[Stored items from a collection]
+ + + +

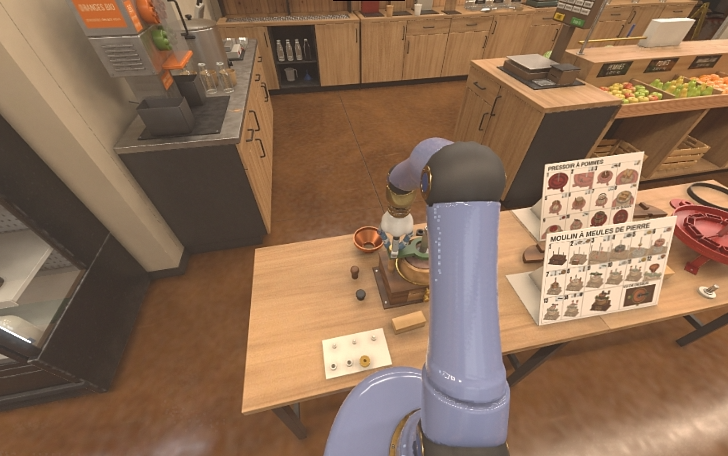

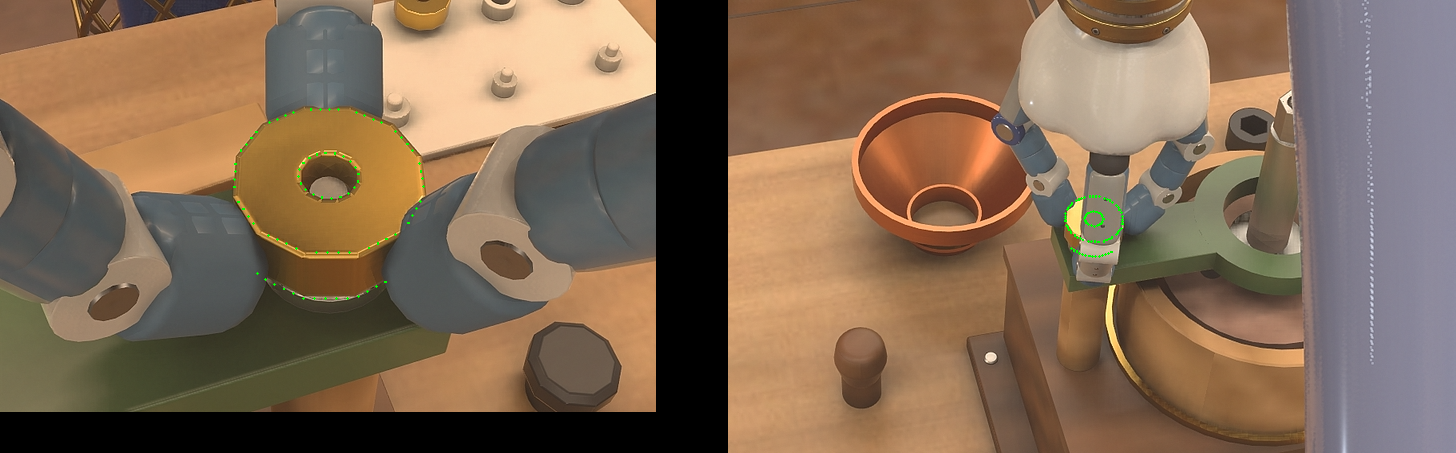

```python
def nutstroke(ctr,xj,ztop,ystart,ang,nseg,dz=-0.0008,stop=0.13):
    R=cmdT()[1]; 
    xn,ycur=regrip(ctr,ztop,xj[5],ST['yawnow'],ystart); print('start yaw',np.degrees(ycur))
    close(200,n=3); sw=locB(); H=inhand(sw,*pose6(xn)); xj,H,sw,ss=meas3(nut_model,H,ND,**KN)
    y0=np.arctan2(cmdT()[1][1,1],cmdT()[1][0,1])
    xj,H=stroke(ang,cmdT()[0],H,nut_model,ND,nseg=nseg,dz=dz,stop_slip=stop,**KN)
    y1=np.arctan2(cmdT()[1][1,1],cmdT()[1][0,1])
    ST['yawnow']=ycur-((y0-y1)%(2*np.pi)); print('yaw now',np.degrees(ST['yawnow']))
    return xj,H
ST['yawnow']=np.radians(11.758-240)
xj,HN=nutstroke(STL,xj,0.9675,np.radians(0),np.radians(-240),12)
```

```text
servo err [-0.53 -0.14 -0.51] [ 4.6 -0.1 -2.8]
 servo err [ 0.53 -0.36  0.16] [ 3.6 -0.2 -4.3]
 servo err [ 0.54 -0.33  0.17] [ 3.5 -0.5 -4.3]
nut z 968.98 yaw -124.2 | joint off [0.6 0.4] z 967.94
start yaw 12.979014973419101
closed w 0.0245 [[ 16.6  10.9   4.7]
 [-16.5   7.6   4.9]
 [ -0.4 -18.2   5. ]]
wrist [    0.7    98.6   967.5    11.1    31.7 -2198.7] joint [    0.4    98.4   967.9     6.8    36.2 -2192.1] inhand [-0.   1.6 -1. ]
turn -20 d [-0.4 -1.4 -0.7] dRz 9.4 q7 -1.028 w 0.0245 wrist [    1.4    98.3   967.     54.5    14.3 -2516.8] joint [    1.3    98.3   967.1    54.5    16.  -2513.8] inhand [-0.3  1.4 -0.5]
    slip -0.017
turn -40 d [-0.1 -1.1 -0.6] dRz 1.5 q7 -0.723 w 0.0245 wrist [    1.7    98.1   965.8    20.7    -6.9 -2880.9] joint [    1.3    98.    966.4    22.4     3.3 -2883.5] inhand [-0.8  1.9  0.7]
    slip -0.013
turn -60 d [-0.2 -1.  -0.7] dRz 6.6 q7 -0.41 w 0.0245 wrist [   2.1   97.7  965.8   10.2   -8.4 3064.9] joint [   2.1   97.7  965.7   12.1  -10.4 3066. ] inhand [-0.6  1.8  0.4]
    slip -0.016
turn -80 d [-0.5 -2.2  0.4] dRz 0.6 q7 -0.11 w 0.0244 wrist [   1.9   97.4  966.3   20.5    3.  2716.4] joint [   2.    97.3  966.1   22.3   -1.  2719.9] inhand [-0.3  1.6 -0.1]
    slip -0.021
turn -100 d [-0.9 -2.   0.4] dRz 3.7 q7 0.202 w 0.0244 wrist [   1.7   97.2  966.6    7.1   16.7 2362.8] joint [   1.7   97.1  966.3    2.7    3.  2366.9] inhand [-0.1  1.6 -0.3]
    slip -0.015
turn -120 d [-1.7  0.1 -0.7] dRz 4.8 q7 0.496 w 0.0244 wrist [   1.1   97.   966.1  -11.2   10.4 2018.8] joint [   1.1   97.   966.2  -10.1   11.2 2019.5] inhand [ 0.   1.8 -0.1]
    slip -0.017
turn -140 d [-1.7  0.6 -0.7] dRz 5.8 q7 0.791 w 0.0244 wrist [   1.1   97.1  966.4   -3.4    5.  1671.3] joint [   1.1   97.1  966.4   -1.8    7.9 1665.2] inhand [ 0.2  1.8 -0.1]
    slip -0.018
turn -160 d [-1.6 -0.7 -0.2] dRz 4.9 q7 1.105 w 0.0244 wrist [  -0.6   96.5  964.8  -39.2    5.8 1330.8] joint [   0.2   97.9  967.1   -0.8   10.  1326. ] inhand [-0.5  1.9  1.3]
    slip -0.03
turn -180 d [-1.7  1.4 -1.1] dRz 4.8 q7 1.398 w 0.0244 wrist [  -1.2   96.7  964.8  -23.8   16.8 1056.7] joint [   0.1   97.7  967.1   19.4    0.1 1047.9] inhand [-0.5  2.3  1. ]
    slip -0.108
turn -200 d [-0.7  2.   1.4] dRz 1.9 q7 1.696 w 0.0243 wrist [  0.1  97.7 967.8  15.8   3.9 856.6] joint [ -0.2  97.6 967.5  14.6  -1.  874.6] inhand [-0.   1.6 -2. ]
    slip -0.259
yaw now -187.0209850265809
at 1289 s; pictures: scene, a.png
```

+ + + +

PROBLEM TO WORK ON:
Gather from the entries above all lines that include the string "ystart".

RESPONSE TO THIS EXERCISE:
def nutstroke(ctr,xj,ztop,ystart,ang,nseg,dz=-0.0008,stop=0.13):
    xn,ycur=regrip(ctr,ztop,xj[5],ST['yawnow'],ystart); print('start yaw',np.degrees(ycur))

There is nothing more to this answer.